Japanese Railway Line

The Takao Line (高尾線, Takao-sen) is a railway line operated by the Japanese private railway operator Keio Corporation. The line connects Kitano Station on the Keio Line, to Takaosanguchi Station, and offers access to Mount Takao at the terminal. It is gauge, electrified at 1,500 V DC. The line originally terminated at Goryōmae to service visitors to the Musashi Imperial Graveyard.

During the daytime, most trains operate through to/from the Shinjuku terminal on the Keio Line.

==Service patterns==
On the Takao Line, Keio operates six different service types, with trains running through to and from the Keio Main Line.
- Local (各駅停車, Kakueki Teisha) (L)
- Rapid (快速, Kaisoku) (R)
- Semi Express (区間急行, Kukan Kyūkō) (SeE)
- Express (急行, Kyūkō) (E)
- Special Express (特急, Tokkyū) (SpE)
- Mt.TAKAO (MT) - Reserved-seat supplementary-fare services to and from Shinjuku, operating on weekends and holidays with three round-trips.

==Stations==
All stations are in Hachiōji, Tokyo.

- Legend
● : All trains stop

▲ : Shinjuku-bound trains stop to pick up passengers

│ : All trains pass

| No. | Station | Japanese | Distance (km) (from Kitano) | Distance (km) (from Shinjuku) | L | R | SeE | E | SpE | MT | Transfers |
↑ Through-running to/from the Keiō Line towards Shinjuku ↑
|  | Kitano | 北野 | 0.0 | 36.1 | ● | ● | ● | ● | ● | ▲ | Keiō Line (KO33) |
|  | Keiō-Katakura | 京王片倉 | 1.7 | 37.8 | ● | ● | ● | ｜ | ● | ｜ | Yokohama Line (Katakura: JH31) |
|  | Yamada | 山田 | 3.2 | 39.3 | ● | ● | ● | ｜ | ● | ｜ |  |
|  | Mejirodai | めじろ台 | 4.3 | 40.4 | ● | ● | ● | ● | ● | ▲ |  |
|  | Hazama | 狭間 | 5.8 | 41.9 | ● | ● | ● | ｜ | ● | ｜ |  |
|  | Takao | 高尾 | 6.9 | 43.0 | ● | ● | ● | ● | ● | ▲ | Chūō Line (JC24) |
|  | Takaosanguchi | 高尾山口 | 8.6 | 44.7 | ● | ● | ● | ● | ● | ● |  |

==History==

===Former Goryō Line===
On March 20, 1930, the Keio Electric Tramway opened the Goryō Line, a 6.3 km branch of the Keio Line, electrified at 600 V DC, between Kitano Station and Goryōmae Station.

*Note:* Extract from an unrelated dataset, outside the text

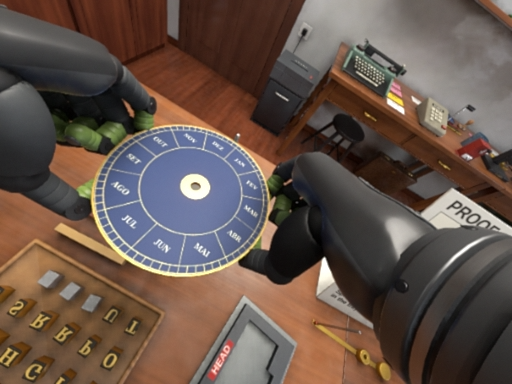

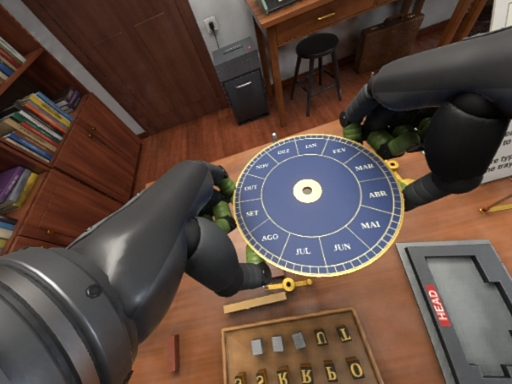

The terminus, Goryōmae, was a gateway for the tomb of Emperor Taishō.

The line had three intermediate stations: Katakura, Yamada, and Yokoyama. Yokoyama Station and Goryōmae Station were renamed Musashi-Yokoyama Station and Tamagoryōmae Station respectively in 1937. The line was single track and had a passing loop at Yokoyama Station. On weekdays, the line operated at 30 or 40 minute intervals, while at weekends it operated through trains to Yotsuya-Shinjuku Station, the Tokyo terminal of Keio at that time, at 20-minute intervals.

The Keio Electric Tramway was merged into Tokyō Kyūko Dentetsu (present-day Tokyu Corporation) in 1944. The new operator suspended operation of the Goryō Line on January 21, 1945, as a "not needed or not pressing" line, which was subject of the collection of metal for the war effort.

In 1948, Keio Teito Electric Railway (present-day Keio Corporation) was established and succeeded the former operation of Keiō Electric Tramway including the suspended Goryō Line.

===Takao Line===
During the economic boom in the 1960s, Keio decided to build a new line to Mount Takao, utilizing a part of the (effectively closed) Goryō Line. Keio opened the Takao Line on October 1, 1967, electrified at 1,500 V DC and dual track to Takao station. Of the former Goryō Line stations, Katakura Station (newly named Keiō-Katakura Station) and Yamada Station were revived.